As can be seen from the above solutions, all problems are based on the knowledge of the expression for the nth term and the formula for the sum of the set of first terms. Before you start solving any of these problems, it is recommended that you carefully read the condition, clearly understand what you want to find, and only then proceed with the solution.

Another tip is to strive for simplicity, that is, if you can answer the question without using complex mathematical calculations, then you need to do just that, since in this case the probability of making a mistake is less.
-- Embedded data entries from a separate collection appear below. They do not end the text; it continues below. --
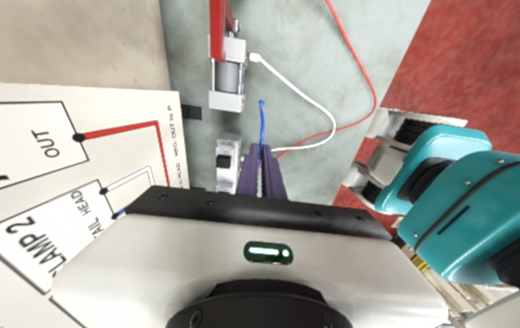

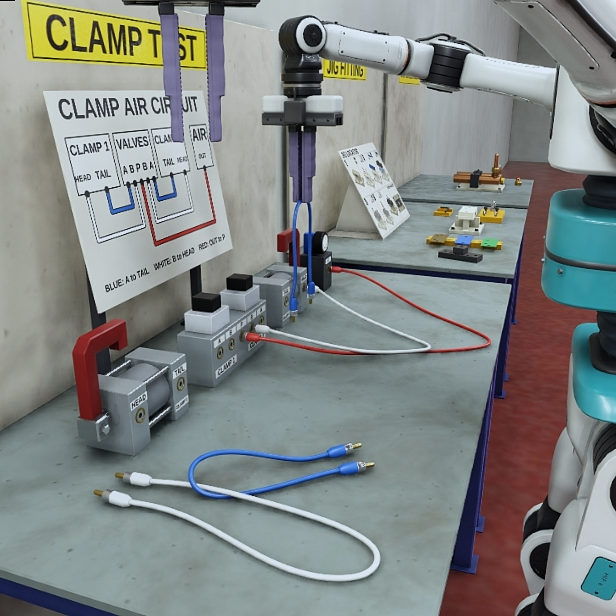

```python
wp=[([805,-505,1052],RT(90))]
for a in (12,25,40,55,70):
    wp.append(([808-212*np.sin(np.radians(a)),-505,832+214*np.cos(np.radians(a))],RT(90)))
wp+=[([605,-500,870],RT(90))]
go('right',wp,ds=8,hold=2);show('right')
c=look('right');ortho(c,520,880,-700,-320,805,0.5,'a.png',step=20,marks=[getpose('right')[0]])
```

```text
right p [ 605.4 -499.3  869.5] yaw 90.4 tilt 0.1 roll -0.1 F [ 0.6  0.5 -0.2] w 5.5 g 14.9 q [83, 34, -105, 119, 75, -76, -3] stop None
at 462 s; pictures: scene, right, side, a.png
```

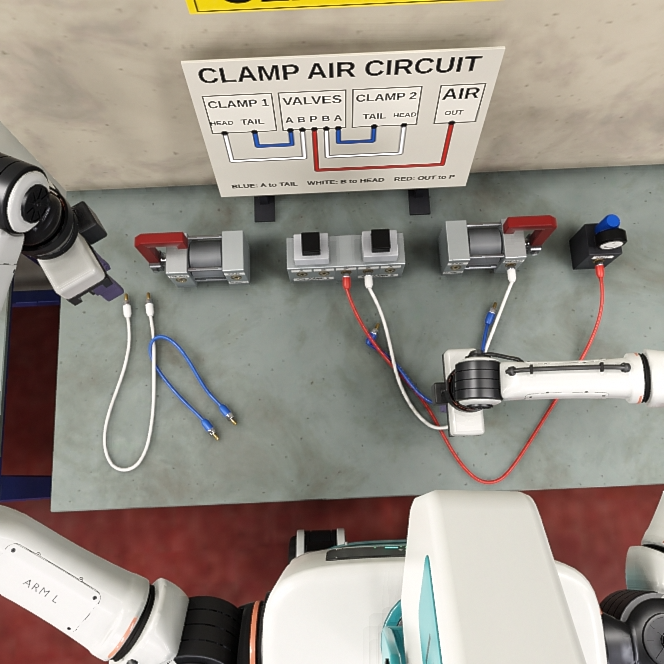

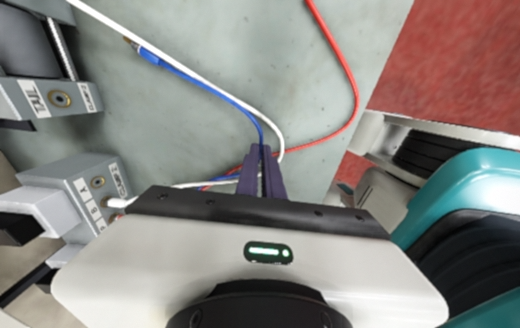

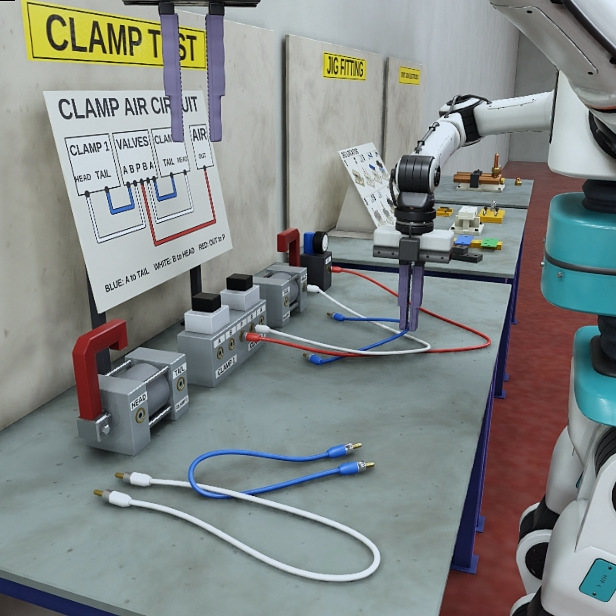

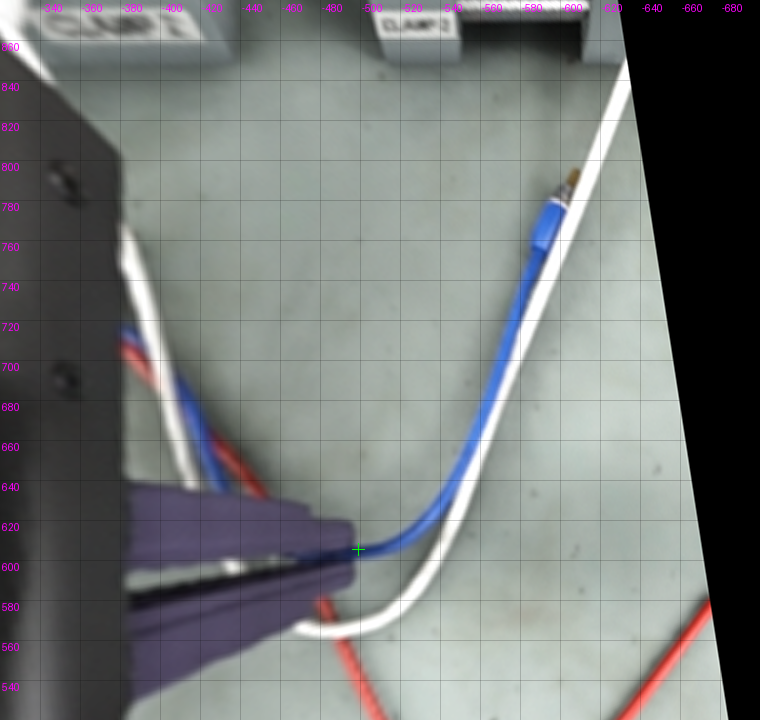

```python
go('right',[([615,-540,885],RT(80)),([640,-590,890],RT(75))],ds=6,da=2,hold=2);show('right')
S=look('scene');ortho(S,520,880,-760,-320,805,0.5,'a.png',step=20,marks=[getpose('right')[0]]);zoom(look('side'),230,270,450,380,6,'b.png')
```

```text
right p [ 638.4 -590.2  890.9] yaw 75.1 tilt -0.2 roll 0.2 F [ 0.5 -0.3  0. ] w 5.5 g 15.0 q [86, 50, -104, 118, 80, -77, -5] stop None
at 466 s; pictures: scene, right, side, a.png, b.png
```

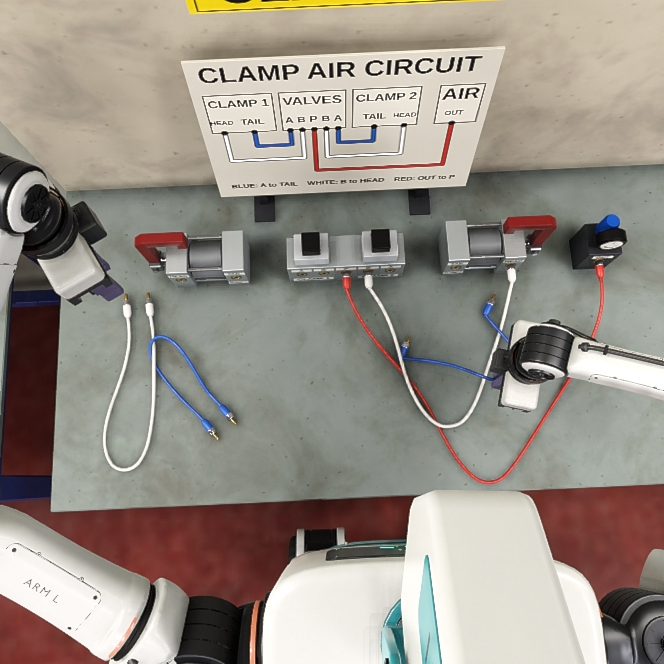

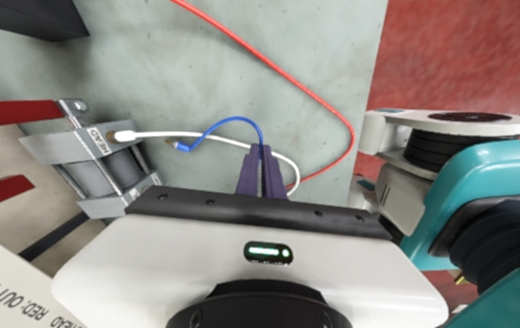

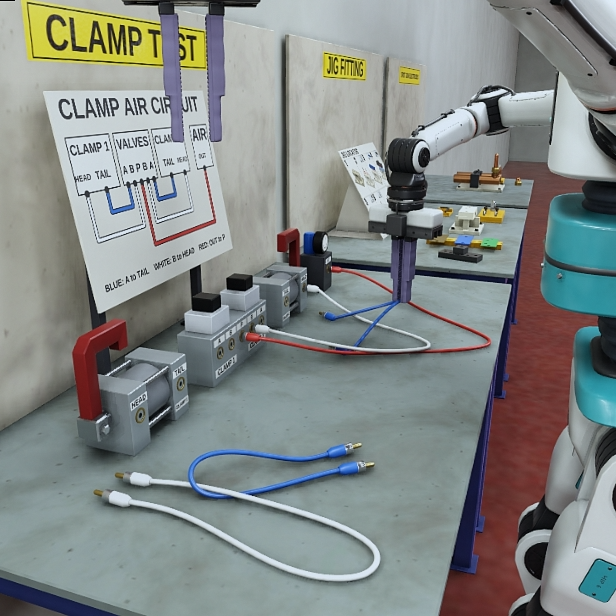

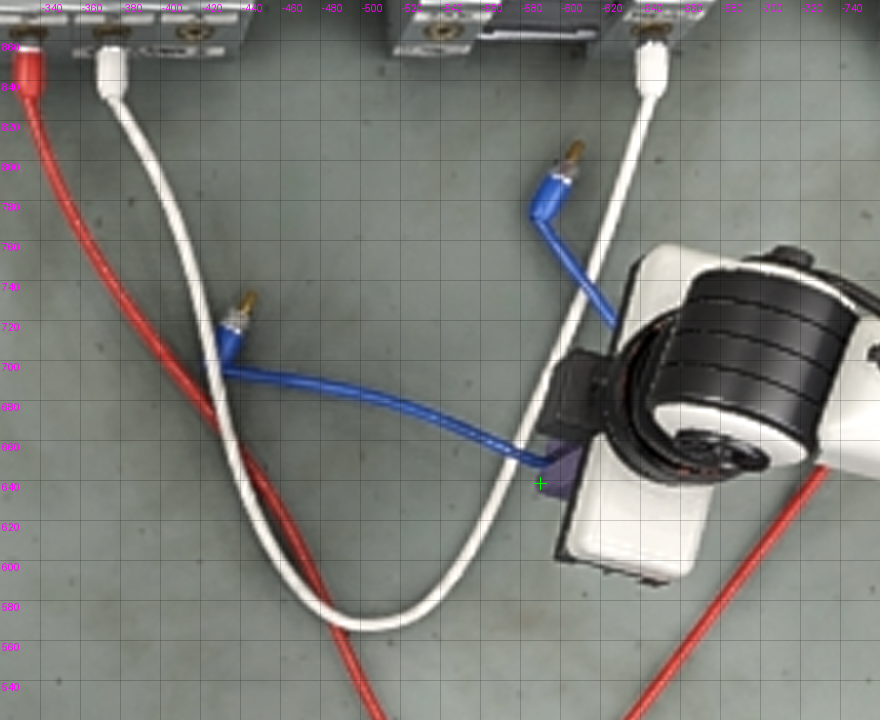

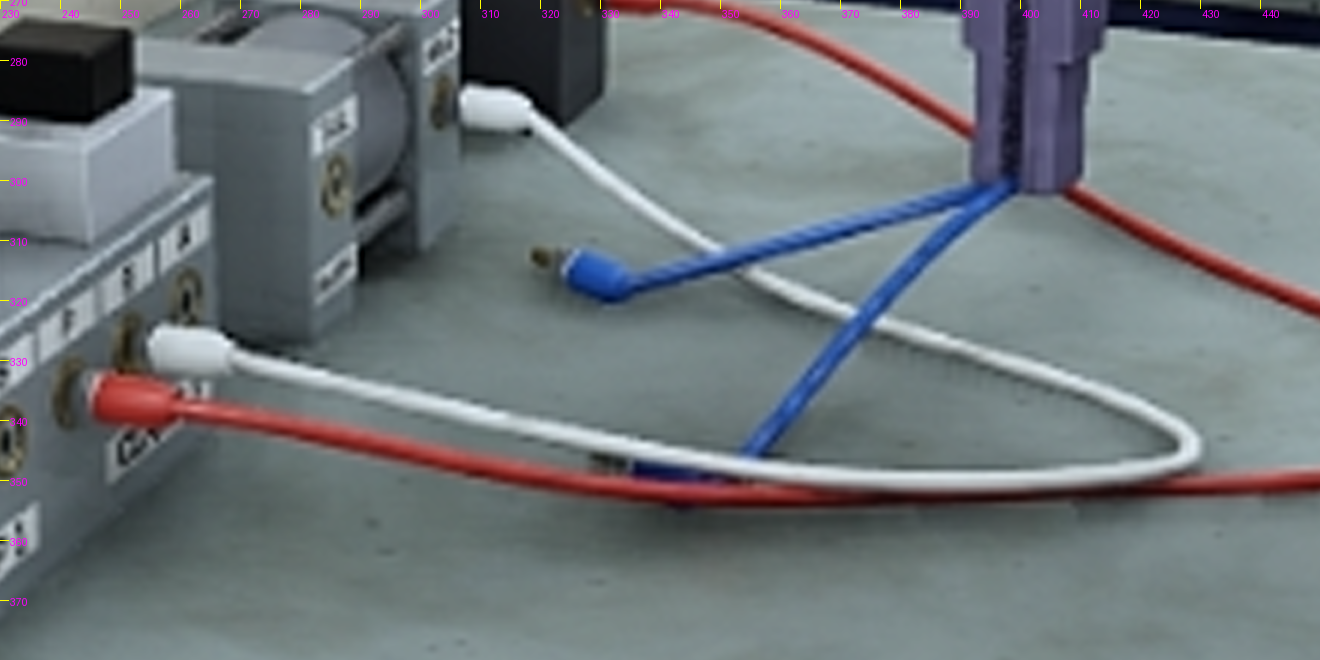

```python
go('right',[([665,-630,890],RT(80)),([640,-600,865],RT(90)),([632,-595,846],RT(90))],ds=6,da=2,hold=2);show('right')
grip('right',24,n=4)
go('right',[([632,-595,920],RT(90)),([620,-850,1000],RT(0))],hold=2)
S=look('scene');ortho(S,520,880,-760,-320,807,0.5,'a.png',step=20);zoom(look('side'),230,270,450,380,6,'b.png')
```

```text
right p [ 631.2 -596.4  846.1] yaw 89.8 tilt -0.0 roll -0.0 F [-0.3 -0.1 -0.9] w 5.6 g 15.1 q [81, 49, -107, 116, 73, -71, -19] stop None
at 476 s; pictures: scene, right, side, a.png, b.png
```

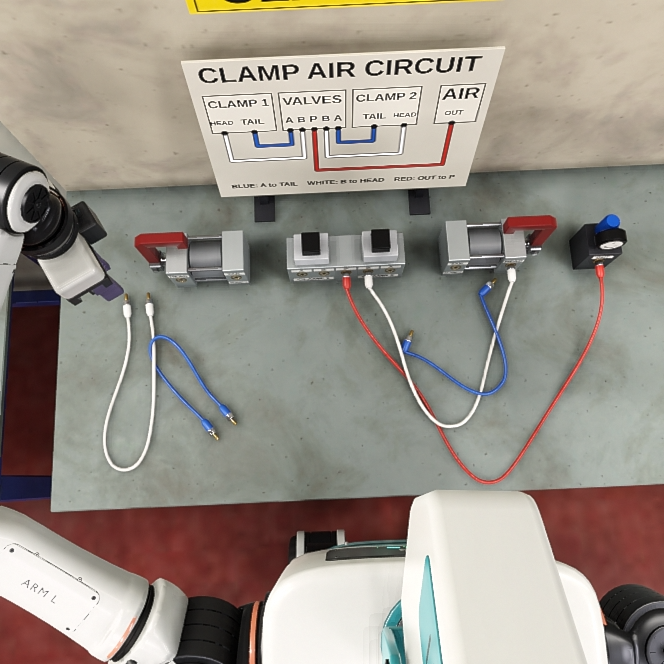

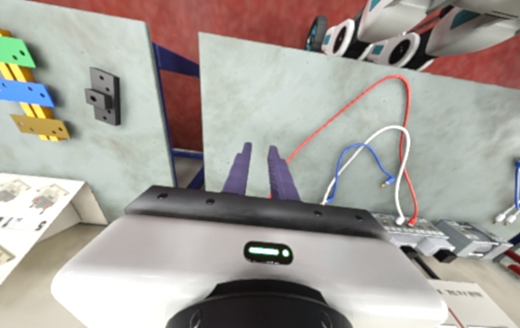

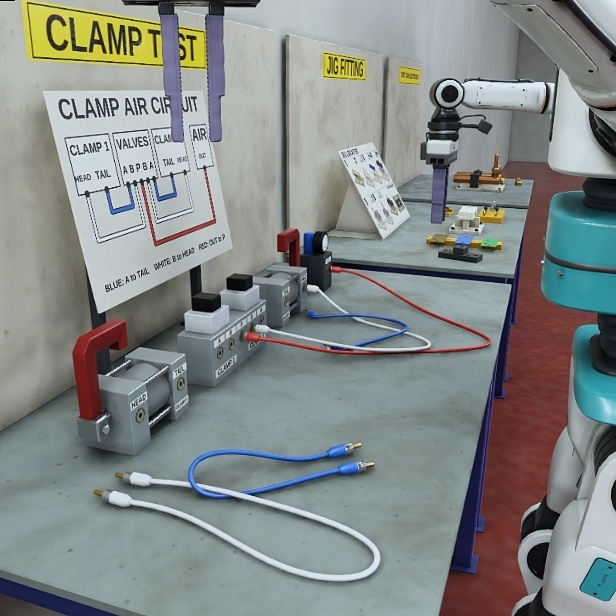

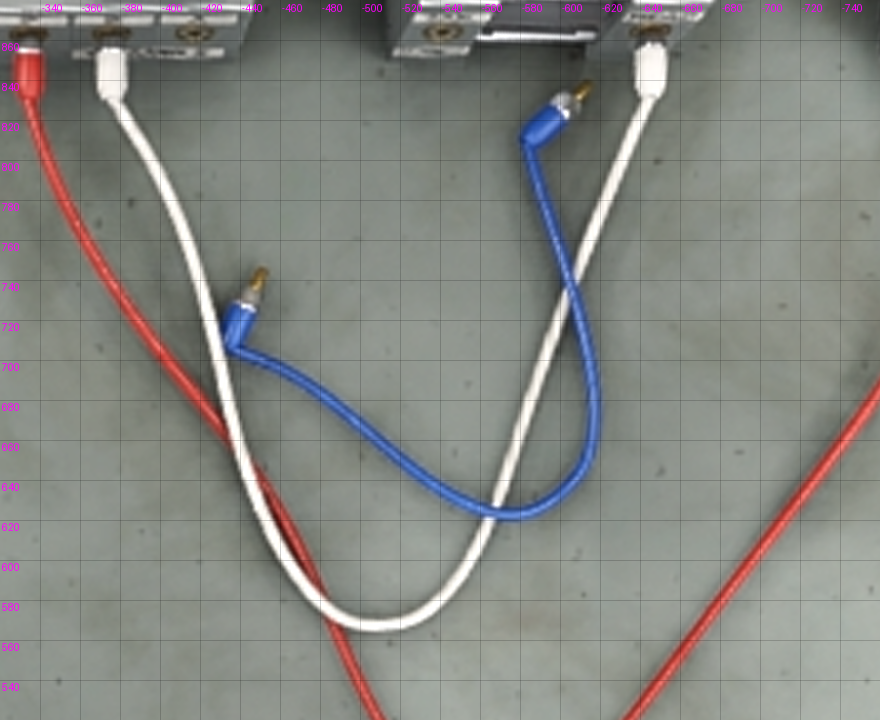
For example, in the example of an arithmetic progression with solution No. 6, one could stop at the formula S mn \u003d n * (a 1 + a n) / 2 - m * (a 1 + a m) / 2 + a m, and break the general task into separate subtasks (in this case, first find the terms a n and a m).

If there are doubts about the result obtained, it is recommended to check it, as was done in some of the examples given. How to find an arithmetic progression, found out. Once you figure it out, it's not that hard.